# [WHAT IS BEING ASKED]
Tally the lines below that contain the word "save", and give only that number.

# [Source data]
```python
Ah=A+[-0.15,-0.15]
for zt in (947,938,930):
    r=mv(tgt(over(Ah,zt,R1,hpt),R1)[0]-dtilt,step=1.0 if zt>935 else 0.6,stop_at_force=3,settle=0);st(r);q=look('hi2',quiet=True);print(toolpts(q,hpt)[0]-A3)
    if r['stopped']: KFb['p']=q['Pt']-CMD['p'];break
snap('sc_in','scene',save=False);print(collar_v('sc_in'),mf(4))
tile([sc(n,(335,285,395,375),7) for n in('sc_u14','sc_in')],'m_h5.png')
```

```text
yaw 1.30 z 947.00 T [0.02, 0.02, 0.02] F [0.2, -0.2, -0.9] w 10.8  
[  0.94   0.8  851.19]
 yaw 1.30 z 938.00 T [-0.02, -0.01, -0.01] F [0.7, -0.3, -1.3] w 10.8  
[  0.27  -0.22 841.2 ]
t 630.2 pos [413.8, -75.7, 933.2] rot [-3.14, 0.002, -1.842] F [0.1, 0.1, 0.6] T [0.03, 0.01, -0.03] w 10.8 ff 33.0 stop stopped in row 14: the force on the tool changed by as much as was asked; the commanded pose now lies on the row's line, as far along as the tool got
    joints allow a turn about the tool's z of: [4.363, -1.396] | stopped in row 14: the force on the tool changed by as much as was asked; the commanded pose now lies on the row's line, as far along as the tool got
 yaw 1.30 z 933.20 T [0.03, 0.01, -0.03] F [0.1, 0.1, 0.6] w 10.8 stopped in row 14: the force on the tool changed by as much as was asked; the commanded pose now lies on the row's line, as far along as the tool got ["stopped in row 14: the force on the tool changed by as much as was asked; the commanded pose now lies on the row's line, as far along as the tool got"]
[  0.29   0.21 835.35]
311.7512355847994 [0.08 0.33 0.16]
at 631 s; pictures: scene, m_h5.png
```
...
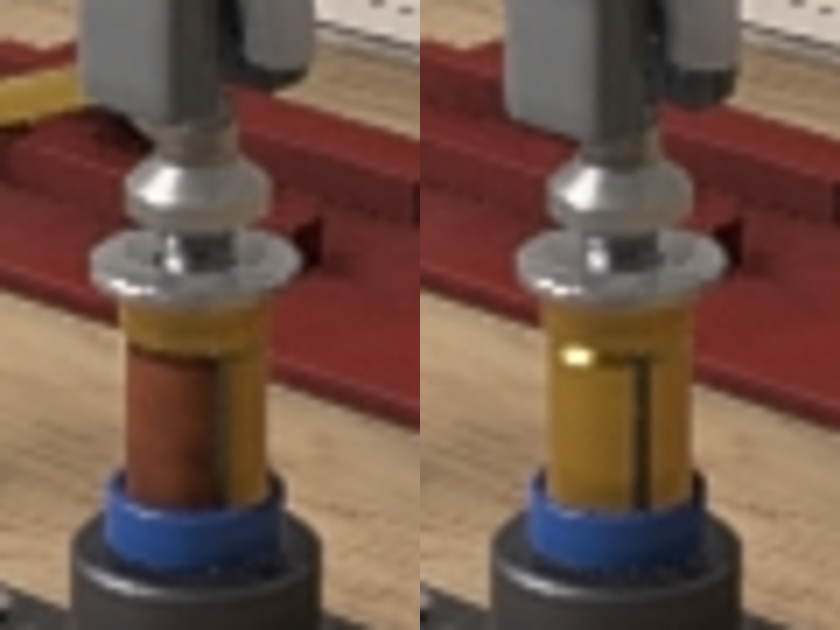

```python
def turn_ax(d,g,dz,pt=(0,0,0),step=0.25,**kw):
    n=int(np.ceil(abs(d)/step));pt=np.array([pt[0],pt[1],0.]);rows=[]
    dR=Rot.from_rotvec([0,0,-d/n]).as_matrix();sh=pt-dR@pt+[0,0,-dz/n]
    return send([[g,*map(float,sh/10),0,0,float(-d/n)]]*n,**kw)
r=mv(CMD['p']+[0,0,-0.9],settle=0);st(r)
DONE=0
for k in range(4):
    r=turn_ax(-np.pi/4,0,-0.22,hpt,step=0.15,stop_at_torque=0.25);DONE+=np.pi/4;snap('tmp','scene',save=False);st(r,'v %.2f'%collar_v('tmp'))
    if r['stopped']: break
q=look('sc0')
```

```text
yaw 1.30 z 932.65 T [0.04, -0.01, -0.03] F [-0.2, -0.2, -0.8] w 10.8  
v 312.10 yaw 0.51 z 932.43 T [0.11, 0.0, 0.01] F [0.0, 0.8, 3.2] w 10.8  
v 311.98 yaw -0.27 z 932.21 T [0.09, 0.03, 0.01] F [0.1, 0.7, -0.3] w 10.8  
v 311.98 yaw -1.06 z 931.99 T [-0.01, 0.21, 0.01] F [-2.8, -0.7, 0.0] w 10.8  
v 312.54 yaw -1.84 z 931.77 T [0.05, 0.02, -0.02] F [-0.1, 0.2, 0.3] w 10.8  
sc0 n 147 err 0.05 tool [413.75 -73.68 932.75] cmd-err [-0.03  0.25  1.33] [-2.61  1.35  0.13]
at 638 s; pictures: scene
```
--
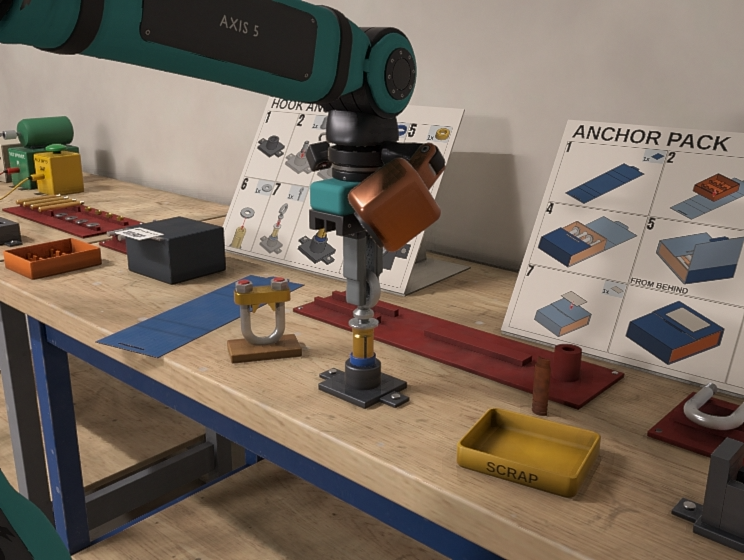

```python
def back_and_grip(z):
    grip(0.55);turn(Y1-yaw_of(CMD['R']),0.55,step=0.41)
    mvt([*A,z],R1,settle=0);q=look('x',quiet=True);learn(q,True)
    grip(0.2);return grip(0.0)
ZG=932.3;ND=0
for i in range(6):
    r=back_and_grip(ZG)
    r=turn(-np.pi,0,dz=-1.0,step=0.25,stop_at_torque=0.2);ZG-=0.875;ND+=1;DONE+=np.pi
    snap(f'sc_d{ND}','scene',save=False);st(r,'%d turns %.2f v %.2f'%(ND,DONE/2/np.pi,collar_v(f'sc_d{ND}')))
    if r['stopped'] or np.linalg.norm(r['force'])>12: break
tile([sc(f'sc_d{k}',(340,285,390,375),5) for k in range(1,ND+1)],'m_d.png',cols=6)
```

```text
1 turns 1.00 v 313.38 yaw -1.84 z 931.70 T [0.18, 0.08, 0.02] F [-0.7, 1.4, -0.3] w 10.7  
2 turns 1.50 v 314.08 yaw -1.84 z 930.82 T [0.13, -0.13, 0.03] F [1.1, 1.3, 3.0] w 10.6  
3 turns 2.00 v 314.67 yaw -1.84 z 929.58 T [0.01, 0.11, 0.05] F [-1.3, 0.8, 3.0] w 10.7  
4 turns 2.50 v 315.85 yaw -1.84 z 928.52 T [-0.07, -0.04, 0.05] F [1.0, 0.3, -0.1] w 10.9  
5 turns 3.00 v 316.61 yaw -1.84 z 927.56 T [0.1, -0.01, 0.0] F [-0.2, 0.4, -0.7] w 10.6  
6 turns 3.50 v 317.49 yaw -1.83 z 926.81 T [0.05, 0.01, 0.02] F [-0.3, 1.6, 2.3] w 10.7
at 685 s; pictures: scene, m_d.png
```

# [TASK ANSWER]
3